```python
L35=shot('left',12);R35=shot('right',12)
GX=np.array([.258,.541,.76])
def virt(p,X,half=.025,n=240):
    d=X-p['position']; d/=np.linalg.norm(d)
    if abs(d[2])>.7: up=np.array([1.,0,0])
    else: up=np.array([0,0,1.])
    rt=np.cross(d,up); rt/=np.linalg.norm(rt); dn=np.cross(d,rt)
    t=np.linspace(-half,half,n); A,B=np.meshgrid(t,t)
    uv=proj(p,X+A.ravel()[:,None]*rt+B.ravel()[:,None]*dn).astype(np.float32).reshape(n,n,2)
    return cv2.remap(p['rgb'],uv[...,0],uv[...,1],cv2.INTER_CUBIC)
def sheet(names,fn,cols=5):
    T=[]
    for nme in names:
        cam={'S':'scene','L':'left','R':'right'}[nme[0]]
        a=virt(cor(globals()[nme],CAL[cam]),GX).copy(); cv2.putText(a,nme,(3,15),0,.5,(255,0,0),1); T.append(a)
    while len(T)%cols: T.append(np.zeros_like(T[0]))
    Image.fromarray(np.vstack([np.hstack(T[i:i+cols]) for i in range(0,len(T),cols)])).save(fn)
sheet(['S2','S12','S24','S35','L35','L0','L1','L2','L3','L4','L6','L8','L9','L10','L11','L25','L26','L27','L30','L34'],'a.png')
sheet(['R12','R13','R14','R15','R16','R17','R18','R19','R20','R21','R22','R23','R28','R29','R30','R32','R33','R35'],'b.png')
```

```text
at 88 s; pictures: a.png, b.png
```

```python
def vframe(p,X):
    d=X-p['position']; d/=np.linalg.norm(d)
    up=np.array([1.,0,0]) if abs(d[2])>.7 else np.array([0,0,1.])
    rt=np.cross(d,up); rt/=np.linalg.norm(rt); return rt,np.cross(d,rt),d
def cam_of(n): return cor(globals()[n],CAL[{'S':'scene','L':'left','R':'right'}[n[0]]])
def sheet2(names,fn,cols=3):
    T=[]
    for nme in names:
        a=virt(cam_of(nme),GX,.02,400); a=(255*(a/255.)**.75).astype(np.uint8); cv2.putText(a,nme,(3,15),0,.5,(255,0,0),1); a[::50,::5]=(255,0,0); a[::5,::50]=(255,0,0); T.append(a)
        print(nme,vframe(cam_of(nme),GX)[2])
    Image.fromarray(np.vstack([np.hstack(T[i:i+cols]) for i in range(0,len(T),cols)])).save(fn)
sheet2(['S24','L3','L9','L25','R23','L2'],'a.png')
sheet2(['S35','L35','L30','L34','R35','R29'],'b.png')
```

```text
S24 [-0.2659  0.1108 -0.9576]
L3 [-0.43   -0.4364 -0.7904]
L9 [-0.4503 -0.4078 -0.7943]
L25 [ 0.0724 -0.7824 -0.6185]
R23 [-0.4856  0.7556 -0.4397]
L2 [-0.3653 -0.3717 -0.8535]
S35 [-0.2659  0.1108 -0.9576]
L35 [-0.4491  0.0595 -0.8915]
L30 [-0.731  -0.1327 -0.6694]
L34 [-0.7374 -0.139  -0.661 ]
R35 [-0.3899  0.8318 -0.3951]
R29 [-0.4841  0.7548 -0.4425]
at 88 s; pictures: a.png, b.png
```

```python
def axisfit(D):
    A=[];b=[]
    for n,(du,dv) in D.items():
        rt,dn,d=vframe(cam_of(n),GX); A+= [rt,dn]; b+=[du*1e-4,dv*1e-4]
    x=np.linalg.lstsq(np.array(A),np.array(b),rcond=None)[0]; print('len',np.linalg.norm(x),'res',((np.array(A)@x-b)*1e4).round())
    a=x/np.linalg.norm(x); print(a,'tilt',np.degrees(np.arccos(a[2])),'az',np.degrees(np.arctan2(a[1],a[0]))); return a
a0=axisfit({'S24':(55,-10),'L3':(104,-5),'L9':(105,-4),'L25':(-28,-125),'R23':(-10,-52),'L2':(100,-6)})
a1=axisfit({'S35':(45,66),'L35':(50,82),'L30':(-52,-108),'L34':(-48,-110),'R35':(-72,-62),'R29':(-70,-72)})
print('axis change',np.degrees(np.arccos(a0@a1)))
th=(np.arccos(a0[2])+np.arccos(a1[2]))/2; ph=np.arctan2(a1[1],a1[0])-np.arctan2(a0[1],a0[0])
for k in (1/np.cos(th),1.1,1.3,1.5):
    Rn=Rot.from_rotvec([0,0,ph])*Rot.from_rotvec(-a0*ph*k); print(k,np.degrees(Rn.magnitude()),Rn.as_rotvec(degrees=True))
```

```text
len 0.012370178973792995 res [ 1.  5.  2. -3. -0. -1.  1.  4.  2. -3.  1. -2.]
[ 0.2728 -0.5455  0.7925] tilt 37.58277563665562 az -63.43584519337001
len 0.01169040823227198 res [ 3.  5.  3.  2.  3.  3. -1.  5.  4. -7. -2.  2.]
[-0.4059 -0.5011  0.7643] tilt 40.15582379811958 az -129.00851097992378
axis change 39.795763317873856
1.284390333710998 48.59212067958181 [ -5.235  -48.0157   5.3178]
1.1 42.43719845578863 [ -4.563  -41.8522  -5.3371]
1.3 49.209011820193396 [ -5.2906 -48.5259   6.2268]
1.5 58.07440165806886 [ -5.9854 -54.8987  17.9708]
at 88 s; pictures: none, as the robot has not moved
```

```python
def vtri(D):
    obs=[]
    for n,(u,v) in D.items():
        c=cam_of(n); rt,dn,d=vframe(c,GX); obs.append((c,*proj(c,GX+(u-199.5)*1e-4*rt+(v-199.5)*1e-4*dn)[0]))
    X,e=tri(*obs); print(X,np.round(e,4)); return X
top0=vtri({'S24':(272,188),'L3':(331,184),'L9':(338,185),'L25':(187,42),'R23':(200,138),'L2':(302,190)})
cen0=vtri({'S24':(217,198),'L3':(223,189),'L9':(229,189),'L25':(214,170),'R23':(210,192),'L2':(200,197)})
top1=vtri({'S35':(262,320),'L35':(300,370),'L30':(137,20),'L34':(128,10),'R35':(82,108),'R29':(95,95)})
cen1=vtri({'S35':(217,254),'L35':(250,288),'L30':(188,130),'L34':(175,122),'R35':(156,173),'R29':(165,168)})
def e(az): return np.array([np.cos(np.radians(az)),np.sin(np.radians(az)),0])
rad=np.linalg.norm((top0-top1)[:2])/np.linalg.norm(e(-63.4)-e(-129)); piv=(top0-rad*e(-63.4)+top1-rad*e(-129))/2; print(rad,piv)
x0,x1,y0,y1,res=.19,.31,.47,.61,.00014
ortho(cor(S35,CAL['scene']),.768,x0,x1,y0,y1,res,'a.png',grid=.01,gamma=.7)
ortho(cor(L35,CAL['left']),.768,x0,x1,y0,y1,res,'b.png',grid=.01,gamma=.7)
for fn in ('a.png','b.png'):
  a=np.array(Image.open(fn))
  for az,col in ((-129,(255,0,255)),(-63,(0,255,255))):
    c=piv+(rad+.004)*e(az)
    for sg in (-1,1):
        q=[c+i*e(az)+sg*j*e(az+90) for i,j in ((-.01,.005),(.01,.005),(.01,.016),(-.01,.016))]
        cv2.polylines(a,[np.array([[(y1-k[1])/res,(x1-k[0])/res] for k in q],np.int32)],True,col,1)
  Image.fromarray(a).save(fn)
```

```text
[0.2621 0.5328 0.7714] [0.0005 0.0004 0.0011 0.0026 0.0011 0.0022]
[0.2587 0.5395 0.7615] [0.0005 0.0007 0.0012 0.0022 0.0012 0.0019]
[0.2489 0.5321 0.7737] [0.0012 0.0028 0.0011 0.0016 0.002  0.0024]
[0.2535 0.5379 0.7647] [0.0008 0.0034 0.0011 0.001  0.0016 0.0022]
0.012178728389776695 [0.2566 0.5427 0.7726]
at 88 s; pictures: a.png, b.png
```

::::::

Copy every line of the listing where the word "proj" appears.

    uv=proj(p,X+A.ravel()[:,None]*rt+B.ravel()[:,None]*dn).astype(np.float32).reshape(n,n,2)
        c=cam_of(n); rt,dn,d=vframe(c,GX); obs.append((c,*proj(c,GX+(u-199.5)*1e-4*rt+(v-199.5)*1e-4*dn)[0]))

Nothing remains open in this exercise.